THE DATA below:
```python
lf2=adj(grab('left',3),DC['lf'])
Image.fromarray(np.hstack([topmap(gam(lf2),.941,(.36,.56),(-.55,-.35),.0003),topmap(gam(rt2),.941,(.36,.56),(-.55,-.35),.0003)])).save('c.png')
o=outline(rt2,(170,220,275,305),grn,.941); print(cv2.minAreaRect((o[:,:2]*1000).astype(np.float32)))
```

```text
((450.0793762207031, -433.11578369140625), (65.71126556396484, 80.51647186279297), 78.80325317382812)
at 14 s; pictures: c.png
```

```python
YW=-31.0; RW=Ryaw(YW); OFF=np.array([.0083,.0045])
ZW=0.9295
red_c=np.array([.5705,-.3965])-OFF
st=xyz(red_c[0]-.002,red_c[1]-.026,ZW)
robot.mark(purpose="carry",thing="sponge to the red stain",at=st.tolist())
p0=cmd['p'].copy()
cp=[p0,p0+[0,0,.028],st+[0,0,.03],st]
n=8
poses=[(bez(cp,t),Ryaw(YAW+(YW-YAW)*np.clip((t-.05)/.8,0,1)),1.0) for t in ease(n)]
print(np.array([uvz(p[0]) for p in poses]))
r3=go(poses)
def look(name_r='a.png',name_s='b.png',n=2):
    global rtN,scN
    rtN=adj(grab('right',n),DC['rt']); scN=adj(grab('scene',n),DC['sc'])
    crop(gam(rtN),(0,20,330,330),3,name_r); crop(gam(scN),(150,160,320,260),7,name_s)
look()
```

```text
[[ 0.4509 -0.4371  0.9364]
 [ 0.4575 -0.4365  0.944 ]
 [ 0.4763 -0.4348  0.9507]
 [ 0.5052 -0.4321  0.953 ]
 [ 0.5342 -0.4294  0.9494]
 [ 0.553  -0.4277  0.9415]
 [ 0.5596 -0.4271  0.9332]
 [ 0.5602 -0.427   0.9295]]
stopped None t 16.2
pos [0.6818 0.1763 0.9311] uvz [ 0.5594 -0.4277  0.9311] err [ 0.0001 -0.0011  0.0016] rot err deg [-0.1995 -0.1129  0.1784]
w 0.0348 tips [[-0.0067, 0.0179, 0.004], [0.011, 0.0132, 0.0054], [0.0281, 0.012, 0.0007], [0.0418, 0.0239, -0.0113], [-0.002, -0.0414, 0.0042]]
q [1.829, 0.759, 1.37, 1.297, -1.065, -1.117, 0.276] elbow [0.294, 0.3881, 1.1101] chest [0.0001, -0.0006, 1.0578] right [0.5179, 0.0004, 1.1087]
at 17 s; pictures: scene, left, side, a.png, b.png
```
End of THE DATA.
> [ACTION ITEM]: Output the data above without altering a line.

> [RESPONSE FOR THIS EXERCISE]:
```python
lf2=adj(grab('left',3),DC['lf'])
Image.fromarray(np.hstack([topmap(gam(lf2),.941,(.36,.56),(-.55,-.35),.0003),topmap(gam(rt2),.941,(.36,.56),(-.55,-.35),.0003)])).save('c.png')
o=outline(rt2,(170,220,275,305),grn,.941); print(cv2.minAreaRect((o[:,:2]*1000).astype(np.float32)))
```

```text
((450.0793762207031, -433.11578369140625), (65.71126556396484, 80.51647186279297), 78.80325317382812)
at 14 s; pictures: c.png
```

```python
YW=-31.0; RW=Ryaw(YW); OFF=np.array([.0083,.0045])
ZW=0.9295
red_c=np.array([.5705,-.3965])-OFF
st=xyz(red_c[0]-.002,red_c[1]-.026,ZW)
robot.mark(purpose="carry",thing="sponge to the red stain",at=st.tolist())
p0=cmd['p'].copy()
cp=[p0,p0+[0,0,.028],st+[0,0,.03],st]
n=8
poses=[(bez(cp,t),Ryaw(YAW+(YW-YAW)*np.clip((t-.05)/.8,0,1)),1.0) for t in ease(n)]
print(np.array([uvz(p[0]) for p in poses]))
r3=go(poses)
def look(name_r='a.png',name_s='b.png',n=2):
    global rtN,scN
    rtN=adj(grab('right',n),DC['rt']); scN=adj(grab('scene',n),DC['sc'])
    crop(gam(rtN),(0,20,330,330),3,name_r); crop(gam(scN),(150,160,320,260),7,name_s)
look()
```

```text
[[ 0.4509 -0.4371  0.9364]
 [ 0.4575 -0.4365  0.944 ]
 [ 0.4763 -0.4348  0.9507]
 [ 0.5052 -0.4321  0.953 ]
 [ 0.5342 -0.4294  0.9494]
 [ 0.553  -0.4277  0.9415]
 [ 0.5596 -0.4271  0.9332]
 [ 0.5602 -0.427   0.9295]]
stopped None t 16.2
pos [0.6818 0.1763 0.9311] uvz [ 0.5594 -0.4277  0.9311] err [ 0.0001 -0.0011  0.0016] rot err deg [-0.1995 -0.1129  0.1784]
w 0.0348 tips [[-0.0067, 0.0179, 0.004], [0.011, 0.0132, 0.0054], [0.0281, 0.012, 0.0007], [0.0418, 0.0239, -0.0113], [-0.002, -0.0414, 0.0042]]
q [1.829, 0.759, 1.37, 1.297, -1.065, -1.117, 0.276] elbow [0.294, 0.3881, 1.1101] chest [0.0001, -0.0006, 1.0578] right [0.5179, 0.0004, 1.1087]
at 17 s; pictures: scene, left, side, a.png, b.png
```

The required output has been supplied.